4 months 

I can’t believe it’s been that long. Just 120 days ago I walked out of the door of the home I brought my babies to when we left the hospital. I made the long over due choice to walk away from the man I had hoped to share my ljfe with. So much can happen in 120 days. 
3 relationships, 1 sti, 1 rape, 1 lost friend, countless mistakes. 1v patient lover, a new home, new selfless friends, hours of self discovery, and the continual journey of learning to love myself. 
I never thought I would have been strong enligh to leave. I never saw myself solo parenting my children. I thought leaving was pain, and then I was violated. Self worth issues are difficult at the best of times, but when your objectified they become a even bigger demon. I never guessed I would have something take control over my body the way the emotions caused from his violation have. 
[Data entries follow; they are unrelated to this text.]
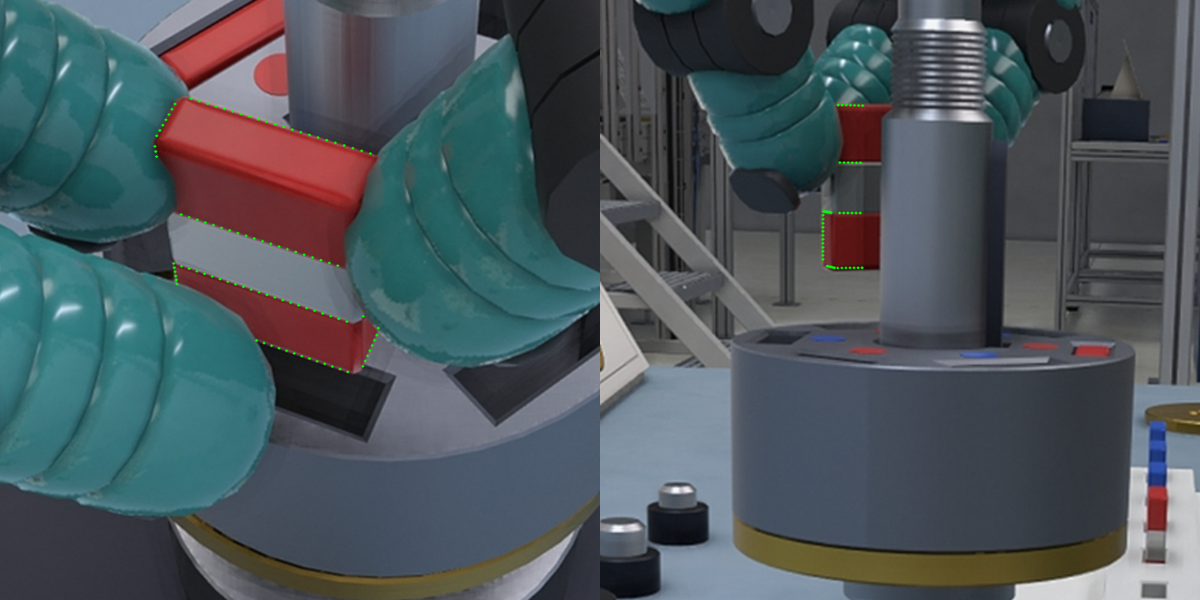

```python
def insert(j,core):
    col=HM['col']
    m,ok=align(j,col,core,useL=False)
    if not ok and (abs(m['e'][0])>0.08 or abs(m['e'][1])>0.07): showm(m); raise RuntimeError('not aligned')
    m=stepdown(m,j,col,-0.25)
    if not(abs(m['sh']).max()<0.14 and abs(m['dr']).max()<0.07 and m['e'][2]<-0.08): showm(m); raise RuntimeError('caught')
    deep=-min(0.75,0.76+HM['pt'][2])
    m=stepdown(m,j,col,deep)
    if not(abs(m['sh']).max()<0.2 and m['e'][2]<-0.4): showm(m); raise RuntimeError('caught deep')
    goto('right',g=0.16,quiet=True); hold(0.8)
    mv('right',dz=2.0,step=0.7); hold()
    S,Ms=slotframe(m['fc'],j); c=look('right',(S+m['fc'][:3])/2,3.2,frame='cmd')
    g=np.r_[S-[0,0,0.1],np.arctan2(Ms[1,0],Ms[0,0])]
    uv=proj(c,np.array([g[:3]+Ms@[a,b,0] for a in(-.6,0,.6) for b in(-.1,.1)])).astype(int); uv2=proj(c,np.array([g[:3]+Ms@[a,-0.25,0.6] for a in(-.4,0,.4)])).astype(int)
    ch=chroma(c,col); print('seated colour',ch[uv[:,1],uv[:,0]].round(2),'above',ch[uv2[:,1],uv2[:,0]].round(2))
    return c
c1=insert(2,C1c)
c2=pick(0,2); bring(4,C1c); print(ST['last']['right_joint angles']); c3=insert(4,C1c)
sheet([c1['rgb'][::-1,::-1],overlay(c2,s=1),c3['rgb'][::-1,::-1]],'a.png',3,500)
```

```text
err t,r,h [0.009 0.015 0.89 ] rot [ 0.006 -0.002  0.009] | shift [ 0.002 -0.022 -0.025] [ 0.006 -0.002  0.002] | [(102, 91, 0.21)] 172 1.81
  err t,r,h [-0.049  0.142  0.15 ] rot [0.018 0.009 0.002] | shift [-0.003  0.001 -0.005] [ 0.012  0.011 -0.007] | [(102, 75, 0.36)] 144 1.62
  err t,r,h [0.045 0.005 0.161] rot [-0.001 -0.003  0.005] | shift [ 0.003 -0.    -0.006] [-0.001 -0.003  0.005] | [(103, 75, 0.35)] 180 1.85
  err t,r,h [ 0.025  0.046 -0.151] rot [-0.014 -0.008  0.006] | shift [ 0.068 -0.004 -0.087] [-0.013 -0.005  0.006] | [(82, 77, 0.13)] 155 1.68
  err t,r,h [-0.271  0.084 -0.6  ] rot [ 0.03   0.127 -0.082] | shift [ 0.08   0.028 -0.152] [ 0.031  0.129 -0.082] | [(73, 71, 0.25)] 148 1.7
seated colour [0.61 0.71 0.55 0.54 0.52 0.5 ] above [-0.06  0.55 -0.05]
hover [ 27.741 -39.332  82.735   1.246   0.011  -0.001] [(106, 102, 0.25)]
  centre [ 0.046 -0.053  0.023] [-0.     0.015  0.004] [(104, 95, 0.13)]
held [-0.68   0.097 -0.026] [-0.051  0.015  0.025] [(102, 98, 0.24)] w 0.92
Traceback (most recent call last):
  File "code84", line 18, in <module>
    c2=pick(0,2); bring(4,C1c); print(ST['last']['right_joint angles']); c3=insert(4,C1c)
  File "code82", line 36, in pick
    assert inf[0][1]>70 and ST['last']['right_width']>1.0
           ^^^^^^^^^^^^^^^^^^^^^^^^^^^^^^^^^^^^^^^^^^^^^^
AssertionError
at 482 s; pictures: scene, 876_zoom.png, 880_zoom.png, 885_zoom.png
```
But I am still here. Not only did I leave the house my babies came home to, but I did it with my head held high through my fears. I picked myself after someone did me the ultimate disservice and did what I had to in order to start to heal. The man I love returned to me because he must see things I don’t. 
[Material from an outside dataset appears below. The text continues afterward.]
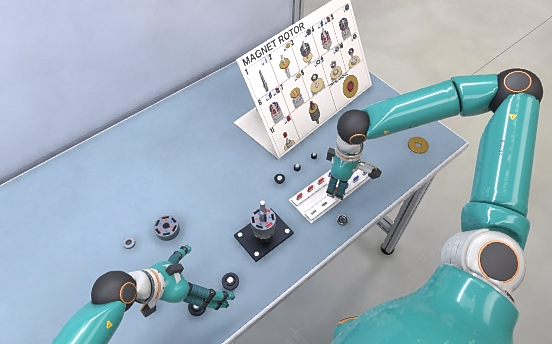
I still make mistakes. I’m still very insecure and broken, but o keep my head held high. When I wake up I tell myself I’m strong, I’m beautiful, and I’m worth wanting, some mornings I have to force myself out of bed after saying it at least 10 tines. Other days I feel happy and only have to remind myself once. On days when the kids are being difficult I hide in the bathroom and tell myself those 3 things over and over. Sometimes I cry, and sometimes I really believe the things I say, I hope if I continue to say them to myself that one day I will fully believe them.